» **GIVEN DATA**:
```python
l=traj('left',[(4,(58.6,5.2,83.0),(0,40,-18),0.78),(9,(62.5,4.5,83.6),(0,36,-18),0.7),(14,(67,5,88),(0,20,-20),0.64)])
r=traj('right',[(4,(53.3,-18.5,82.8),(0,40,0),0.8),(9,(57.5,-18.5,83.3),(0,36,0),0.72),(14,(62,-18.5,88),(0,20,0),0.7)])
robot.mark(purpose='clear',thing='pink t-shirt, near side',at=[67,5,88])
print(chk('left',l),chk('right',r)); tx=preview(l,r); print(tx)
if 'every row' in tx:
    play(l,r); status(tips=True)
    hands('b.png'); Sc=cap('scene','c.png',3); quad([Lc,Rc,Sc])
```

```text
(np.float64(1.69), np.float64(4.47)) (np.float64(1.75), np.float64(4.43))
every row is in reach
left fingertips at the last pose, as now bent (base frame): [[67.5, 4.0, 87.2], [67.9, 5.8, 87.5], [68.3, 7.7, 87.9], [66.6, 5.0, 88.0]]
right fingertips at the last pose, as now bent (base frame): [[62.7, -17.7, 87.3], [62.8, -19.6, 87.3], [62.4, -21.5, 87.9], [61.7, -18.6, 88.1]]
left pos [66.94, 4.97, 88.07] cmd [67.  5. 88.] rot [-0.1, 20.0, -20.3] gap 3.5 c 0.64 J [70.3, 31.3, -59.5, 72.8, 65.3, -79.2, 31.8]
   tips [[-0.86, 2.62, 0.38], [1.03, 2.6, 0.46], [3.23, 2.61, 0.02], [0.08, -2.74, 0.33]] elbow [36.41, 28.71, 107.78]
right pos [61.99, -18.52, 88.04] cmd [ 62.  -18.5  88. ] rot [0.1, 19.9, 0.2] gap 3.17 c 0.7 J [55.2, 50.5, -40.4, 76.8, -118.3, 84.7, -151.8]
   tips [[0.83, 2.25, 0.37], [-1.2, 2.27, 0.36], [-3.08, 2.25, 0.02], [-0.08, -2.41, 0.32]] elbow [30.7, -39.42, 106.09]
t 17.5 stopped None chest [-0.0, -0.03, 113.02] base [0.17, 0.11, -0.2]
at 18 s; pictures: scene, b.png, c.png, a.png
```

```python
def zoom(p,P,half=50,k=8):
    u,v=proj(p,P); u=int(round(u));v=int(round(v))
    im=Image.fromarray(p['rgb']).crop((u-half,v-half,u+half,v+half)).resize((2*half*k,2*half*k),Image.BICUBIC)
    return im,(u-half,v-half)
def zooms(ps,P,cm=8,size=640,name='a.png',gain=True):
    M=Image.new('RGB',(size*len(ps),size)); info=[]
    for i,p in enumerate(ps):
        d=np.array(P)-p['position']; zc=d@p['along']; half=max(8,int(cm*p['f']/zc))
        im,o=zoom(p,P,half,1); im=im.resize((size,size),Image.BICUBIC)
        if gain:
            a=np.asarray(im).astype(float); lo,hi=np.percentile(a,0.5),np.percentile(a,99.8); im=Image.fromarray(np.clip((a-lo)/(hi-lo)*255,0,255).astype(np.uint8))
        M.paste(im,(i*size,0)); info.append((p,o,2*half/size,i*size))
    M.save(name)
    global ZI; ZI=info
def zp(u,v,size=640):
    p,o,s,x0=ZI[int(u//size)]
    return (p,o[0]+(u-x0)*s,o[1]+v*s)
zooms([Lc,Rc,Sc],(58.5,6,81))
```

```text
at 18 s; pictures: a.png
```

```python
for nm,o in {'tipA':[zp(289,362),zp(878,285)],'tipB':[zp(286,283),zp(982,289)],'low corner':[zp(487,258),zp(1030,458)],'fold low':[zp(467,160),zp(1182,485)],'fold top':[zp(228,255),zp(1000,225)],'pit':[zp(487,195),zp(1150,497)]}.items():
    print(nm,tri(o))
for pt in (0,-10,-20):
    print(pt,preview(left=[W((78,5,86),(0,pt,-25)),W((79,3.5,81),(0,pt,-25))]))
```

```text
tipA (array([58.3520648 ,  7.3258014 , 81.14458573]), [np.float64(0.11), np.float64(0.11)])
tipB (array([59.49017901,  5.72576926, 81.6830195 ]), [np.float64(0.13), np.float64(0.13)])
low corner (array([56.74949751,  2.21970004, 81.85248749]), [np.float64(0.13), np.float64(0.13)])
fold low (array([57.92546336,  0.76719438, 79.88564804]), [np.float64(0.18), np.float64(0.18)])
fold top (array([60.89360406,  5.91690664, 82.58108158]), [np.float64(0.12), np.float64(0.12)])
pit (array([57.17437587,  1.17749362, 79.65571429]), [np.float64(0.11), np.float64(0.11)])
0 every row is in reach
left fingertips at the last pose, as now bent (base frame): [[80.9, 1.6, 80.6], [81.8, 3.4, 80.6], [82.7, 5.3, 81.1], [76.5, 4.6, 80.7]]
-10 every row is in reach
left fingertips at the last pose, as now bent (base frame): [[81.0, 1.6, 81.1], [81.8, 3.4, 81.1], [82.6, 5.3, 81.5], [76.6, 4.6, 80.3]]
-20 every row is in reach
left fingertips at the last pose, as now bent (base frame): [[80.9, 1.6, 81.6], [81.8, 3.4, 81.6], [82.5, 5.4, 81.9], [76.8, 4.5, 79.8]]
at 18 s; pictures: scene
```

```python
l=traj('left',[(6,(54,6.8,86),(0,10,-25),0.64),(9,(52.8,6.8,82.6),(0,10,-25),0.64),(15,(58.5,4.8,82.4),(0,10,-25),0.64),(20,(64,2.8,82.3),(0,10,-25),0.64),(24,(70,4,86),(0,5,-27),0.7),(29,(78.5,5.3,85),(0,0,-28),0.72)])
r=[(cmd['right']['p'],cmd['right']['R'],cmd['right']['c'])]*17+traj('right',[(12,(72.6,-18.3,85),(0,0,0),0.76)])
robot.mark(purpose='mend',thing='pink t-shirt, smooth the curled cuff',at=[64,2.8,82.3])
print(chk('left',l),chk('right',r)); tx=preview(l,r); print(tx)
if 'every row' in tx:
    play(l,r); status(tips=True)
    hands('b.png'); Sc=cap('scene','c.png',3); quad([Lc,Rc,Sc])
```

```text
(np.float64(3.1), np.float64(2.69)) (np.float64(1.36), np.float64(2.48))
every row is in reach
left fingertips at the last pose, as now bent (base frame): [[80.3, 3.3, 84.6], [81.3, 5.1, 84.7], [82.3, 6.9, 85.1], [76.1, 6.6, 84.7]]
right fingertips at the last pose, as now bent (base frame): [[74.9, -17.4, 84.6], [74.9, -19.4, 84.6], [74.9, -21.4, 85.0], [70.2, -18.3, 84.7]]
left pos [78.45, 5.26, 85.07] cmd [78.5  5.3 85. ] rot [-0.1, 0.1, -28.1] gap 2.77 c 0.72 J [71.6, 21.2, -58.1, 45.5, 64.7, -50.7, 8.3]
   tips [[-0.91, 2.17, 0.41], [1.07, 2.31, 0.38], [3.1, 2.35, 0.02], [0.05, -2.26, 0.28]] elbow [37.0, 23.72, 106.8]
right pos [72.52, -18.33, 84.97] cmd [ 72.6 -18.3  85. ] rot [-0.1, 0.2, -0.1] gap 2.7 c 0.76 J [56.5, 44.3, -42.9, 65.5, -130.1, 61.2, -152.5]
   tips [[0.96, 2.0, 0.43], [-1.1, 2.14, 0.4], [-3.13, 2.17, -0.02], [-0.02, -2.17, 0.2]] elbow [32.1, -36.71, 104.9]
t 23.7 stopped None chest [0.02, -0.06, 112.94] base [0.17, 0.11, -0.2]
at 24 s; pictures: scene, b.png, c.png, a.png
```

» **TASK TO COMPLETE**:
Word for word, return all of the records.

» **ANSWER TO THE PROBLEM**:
```python
l=traj('left',[(4,(58.6,5.2,83.0),(0,40,-18),0.78),(9,(62.5,4.5,83.6),(0,36,-18),0.7),(14,(67,5,88),(0,20,-20),0.64)])
r=traj('right',[(4,(53.3,-18.5,82.8),(0,40,0),0.8),(9,(57.5,-18.5,83.3),(0,36,0),0.72),(14,(62,-18.5,88),(0,20,0),0.7)])
robot.mark(purpose='clear',thing='pink t-shirt, near side',at=[67,5,88])
print(chk('left',l),chk('right',r)); tx=preview(l,r); print(tx)
if 'every row' in tx:
    play(l,r); status(tips=True)
    hands('b.png'); Sc=cap('scene','c.png',3); quad([Lc,Rc,Sc])
```

```text
(np.float64(1.69), np.float64(4.47)) (np.float64(1.75), np.float64(4.43))
every row is in reach
left fingertips at the last pose, as now bent (base frame): [[67.5, 4.0, 87.2], [67.9, 5.8, 87.5], [68.3, 7.7, 87.9], [66.6, 5.0, 88.0]]
right fingertips at the last pose, as now bent (base frame): [[62.7, -17.7, 87.3], [62.8, -19.6, 87.3], [62.4, -21.5, 87.9], [61.7, -18.6, 88.1]]
left pos [66.94, 4.97, 88.07] cmd [67.  5. 88.] rot [-0.1, 20.0, -20.3] gap 3.5 c 0.64 J [70.3, 31.3, -59.5, 72.8, 65.3, -79.2, 31.8]
   tips [[-0.86, 2.62, 0.38], [1.03, 2.6, 0.46], [3.23, 2.61, 0.02], [0.08, -2.74, 0.33]] elbow [36.41, 28.71, 107.78]
right pos [61.99, -18.52, 88.04] cmd [ 62.  -18.5  88. ] rot [0.1, 19.9, 0.2] gap 3.17 c 0.7 J [55.2, 50.5, -40.4, 76.8, -118.3, 84.7, -151.8]
   tips [[0.83, 2.25, 0.37], [-1.2, 2.27, 0.36], [-3.08, 2.25, 0.02], [-0.08, -2.41, 0.32]] elbow [30.7, -39.42, 106.09]
t 17.5 stopped None chest [-0.0, -0.03, 113.02] base [0.17, 0.11, -0.2]
at 18 s; pictures: scene, b.png, c.png, a.png
```

```python
def zoom(p,P,half=50,k=8):
    u,v=proj(p,P); u=int(round(u));v=int(round(v))
    im=Image.fromarray(p['rgb']).crop((u-half,v-half,u+half,v+half)).resize((2*half*k,2*half*k),Image.BICUBIC)
    return im,(u-half,v-half)
def zooms(ps,P,cm=8,size=640,name='a.png',gain=True):
    M=Image.new('RGB',(size*len(ps),size)); info=[]
    for i,p in enumerate(ps):
        d=np.array(P)-p['position']; zc=d@p['along']; half=max(8,int(cm*p['f']/zc))
        im,o=zoom(p,P,half,1); im=im.resize((size,size),Image.BICUBIC)
        if gain:
            a=np.asarray(im).astype(float); lo,hi=np.percentile(a,0.5),np.percentile(a,99.8); im=Image.fromarray(np.clip((a-lo)/(hi-lo)*255,0,255).astype(np.uint8))
        M.paste(im,(i*size,0)); info.append((p,o,2*half/size,i*size))
    M.save(name)
    global ZI; ZI=info
def zp(u,v,size=640):
    p,o,s,x0=ZI[int(u//size)]
    return (p,o[0]+(u-x0)*s,o[1]+v*s)
zooms([Lc,Rc,Sc],(58.5,6,81))
```

```text
at 18 s; pictures: a.png
```

```python
for nm,o in {'tipA':[zp(289,362),zp(878,285)],'tipB':[zp(286,283),zp(982,289)],'low corner':[zp(487,258),zp(1030,458)],'fold low':[zp(467,160),zp(1182,485)],'fold top':[zp(228,255),zp(1000,225)],'pit':[zp(487,195),zp(1150,497)]}.items():
    print(nm,tri(o))
for pt in (0,-10,-20):
    print(pt,preview(left=[W((78,5,86),(0,pt,-25)),W((79,3.5,81),(0,pt,-25))]))
```

```text
tipA (array([58.3520648 ,  7.3258014 , 81.14458573]), [np.float64(0.11), np.float64(0.11)])
tipB (array([59.49017901,  5.72576926, 81.6830195 ]), [np.float64(0.13), np.float64(0.13)])
low corner (array([56.74949751,  2.21970004, 81.85248749]), [np.float64(0.13), np.float64(0.13)])
fold low (array([57.92546336,  0.76719438, 79.88564804]), [np.float64(0.18), np.float64(0.18)])
fold top (array([60.89360406,  5.91690664, 82.58108158]), [np.float64(0.12), np.float64(0.12)])
pit (array([57.17437587,  1.17749362, 79.65571429]), [np.float64(0.11), np.float64(0.11)])
0 every row is in reach
left fingertips at the last pose, as now bent (base frame): [[80.9, 1.6, 80.6], [81.8, 3.4, 80.6], [82.7, 5.3, 81.1], [76.5, 4.6, 80.7]]
-10 every row is in reach
left fingertips at the last pose, as now bent (base frame): [[81.0, 1.6, 81.1], [81.8, 3.4, 81.1], [82.6, 5.3, 81.5], [76.6, 4.6, 80.3]]
-20 every row is in reach
left fingertips at the last pose, as now bent (base frame): [[80.9, 1.6, 81.6], [81.8, 3.4, 81.6], [82.5, 5.4, 81.9], [76.8, 4.5, 79.8]]
at 18 s; pictures: scene
```

```python
l=traj('left',[(6,(54,6.8,86),(0,10,-25),0.64),(9,(52.8,6.8,82.6),(0,10,-25),0.64),(15,(58.5,4.8,82.4),(0,10,-25),0.64),(20,(64,2.8,82.3),(0,10,-25),0.64),(24,(70,4,86),(0,5,-27),0.7),(29,(78.5,5.3,85),(0,0,-28),0.72)])
r=[(cmd['right']['p'],cmd['right']['R'],cmd['right']['c'])]*17+traj('right',[(12,(72.6,-18.3,85),(0,0,0),0.76)])
robot.mark(purpose='mend',thing='pink t-shirt, smooth the curled cuff',at=[64,2.8,82.3])
print(chk('left',l),chk('right',r)); tx=preview(l,r); print(tx)
if 'every row' in tx:
    play(l,r); status(tips=True)
    hands('b.png'); Sc=cap('scene','c.png',3); quad([Lc,Rc,Sc])
```

```text
(np.float64(3.1), np.float64(2.69)) (np.float64(1.36), np.float64(2.48))
every row is in reach
left fingertips at the last pose, as now bent (base frame): [[80.3, 3.3, 84.6], [81.3, 5.1, 84.7], [82.3, 6.9, 85.1], [76.1, 6.6, 84.7]]
right fingertips at the last pose, as now bent (base frame): [[74.9, -17.4, 84.6], [74.9, -19.4, 84.6], [74.9, -21.4, 85.0], [70.2, -18.3, 84.7]]
left pos [78.45, 5.26, 85.07] cmd [78.5  5.3 85. ] rot [-0.1, 0.1, -28.1] gap 2.77 c 0.72 J [71.6, 21.2, -58.1, 45.5, 64.7, -50.7, 8.3]
   tips [[-0.91, 2.17, 0.41], [1.07, 2.31, 0.38], [3.1, 2.35, 0.02], [0.05, -2.26, 0.28]] elbow [37.0, 23.72, 106.8]
right pos [72.52, -18.33, 84.97] cmd [ 72.6 -18.3  85. ] rot [-0.1, 0.2, -0.1] gap 2.7 c 0.76 J [56.5, 44.3, -42.9, 65.5, -130.1, 61.2, -152.5]
   tips [[0.96, 2.0, 0.43], [-1.1, 2.14, 0.4], [-3.13, 2.17, -0.02], [-0.02, -2.17, 0.2]] elbow [32.1, -36.71, 104.9]
t 23.7 stopped None chest [0.02, -0.06, 112.94] base [0.17, 0.11, -0.2]
at 24 s; pictures: scene, b.png, c.png, a.png
```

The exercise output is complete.